Exemple #1
0
def calc_distance_map(pipeline,
                      ap_name,
                      ca_name,
                      ca_type,
                      plotFlag=True,
                      histIdx=False,
                      fontsize=10):
    """ 
    Calculates distances/similarities between pipeline runs

    Optionally visualizes the result as a seaborn clustermap for PBO
    pipelines (requires multiple stations)

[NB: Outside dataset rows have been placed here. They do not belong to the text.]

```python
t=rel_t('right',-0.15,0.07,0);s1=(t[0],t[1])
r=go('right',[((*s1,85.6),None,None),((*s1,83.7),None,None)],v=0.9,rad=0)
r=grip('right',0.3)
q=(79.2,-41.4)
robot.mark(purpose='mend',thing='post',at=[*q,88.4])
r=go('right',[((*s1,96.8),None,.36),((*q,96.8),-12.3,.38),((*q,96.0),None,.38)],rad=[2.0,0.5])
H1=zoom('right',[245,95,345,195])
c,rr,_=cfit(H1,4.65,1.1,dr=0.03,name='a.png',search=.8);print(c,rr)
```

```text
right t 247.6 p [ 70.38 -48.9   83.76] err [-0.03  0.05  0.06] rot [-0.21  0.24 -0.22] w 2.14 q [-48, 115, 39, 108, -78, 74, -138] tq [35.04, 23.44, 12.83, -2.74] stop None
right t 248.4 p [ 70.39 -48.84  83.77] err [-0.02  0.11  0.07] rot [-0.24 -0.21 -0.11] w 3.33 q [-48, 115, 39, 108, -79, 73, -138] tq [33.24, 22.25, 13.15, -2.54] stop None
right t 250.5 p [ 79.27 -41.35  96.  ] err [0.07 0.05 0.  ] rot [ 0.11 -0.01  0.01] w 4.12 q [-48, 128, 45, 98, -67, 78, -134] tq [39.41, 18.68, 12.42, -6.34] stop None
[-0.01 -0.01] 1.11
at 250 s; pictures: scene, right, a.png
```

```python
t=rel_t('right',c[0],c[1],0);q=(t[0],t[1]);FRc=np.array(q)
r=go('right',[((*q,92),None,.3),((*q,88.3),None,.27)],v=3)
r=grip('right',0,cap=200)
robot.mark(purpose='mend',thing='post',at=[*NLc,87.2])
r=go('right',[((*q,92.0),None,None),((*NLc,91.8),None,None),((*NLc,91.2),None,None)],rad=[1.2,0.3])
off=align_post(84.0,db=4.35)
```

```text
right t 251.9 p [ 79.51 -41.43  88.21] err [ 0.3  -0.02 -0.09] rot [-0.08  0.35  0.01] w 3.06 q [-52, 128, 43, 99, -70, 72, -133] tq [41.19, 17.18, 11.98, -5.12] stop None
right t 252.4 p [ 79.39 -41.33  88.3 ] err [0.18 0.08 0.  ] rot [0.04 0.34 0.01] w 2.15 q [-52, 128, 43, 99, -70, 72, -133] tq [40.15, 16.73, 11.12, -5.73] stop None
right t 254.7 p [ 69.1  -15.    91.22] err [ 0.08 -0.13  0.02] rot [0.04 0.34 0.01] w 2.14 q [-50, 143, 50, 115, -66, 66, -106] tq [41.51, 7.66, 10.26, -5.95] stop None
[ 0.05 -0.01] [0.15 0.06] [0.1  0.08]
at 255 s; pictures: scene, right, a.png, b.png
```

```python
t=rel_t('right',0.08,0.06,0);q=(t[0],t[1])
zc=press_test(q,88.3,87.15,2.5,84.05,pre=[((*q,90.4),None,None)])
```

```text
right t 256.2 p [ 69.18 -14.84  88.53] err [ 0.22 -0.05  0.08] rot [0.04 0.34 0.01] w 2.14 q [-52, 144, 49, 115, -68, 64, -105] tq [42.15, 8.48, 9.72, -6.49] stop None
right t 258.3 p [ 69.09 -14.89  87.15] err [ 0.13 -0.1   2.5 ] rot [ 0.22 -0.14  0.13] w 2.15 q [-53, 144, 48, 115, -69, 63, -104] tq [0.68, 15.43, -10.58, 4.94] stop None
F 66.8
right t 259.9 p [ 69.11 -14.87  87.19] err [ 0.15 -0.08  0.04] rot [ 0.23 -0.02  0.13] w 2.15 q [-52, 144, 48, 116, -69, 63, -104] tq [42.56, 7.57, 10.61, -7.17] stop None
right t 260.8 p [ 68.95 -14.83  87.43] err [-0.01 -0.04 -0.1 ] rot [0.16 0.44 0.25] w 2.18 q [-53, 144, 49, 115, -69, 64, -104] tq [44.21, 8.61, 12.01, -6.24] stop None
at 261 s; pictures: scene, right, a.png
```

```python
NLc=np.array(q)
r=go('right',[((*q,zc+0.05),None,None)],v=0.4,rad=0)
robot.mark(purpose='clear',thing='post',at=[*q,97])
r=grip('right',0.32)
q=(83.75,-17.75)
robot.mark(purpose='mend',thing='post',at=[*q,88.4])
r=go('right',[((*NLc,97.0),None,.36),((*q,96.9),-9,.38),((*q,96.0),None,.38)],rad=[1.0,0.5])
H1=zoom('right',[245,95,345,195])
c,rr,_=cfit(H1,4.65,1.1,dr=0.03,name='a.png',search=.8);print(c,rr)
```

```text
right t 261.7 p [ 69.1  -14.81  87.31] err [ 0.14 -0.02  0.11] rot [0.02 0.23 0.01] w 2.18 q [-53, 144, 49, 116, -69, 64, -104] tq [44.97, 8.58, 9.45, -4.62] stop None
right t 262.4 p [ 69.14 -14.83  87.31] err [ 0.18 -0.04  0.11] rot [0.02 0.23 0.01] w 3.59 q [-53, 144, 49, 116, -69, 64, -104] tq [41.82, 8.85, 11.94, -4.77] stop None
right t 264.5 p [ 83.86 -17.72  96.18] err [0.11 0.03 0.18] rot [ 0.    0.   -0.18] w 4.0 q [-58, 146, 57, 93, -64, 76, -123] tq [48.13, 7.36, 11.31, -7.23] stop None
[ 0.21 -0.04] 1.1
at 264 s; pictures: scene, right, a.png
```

    Calculates the square root of the summed squared differences between eigenvectors.
    Only works, because of internal assumptions, on pipelines with multiple stations
    Returns the distances as a pandas dataframe
    
    @param pipeline: Pipeline to analyze.
    @param ap_name: Name of the pipeline item that is being perturbed
    @param ca_name: Name of the pipeline item used as the comparison metric for calculating the distance
    @param ca_type: Type of comparison metric [PCA for PCA, MogiSource of Mogi Source, MogiVector for Mogi vectors]
    @param plotFlag: Boolean flag for plotting the clustermap of distances
    @param histIdx: Flag for returning the perturbed pipeline item parameters
    @param fontsize: Fontsize adjustments

    @return cg: The generated clustermap of the calculated distances/similarities
    @return dist_mat: A matrix of the calculated distances/similarities
    @return history: The record of the perturbed pipeline item parameters
    """
    # a history of the perturbed pipeline item
    history = []
    for runInfo in pipeline.getMetadataHistory():
        for stageItem in runInfo:
            if ap_name in stageItem:
                history.append(stageItem.rsplit(ap_name)[1].strip('[]'))

    # number of runs
    num_results = len(pipeline.RA_results)
    dist_mat = np.zeros([num_results, num_results])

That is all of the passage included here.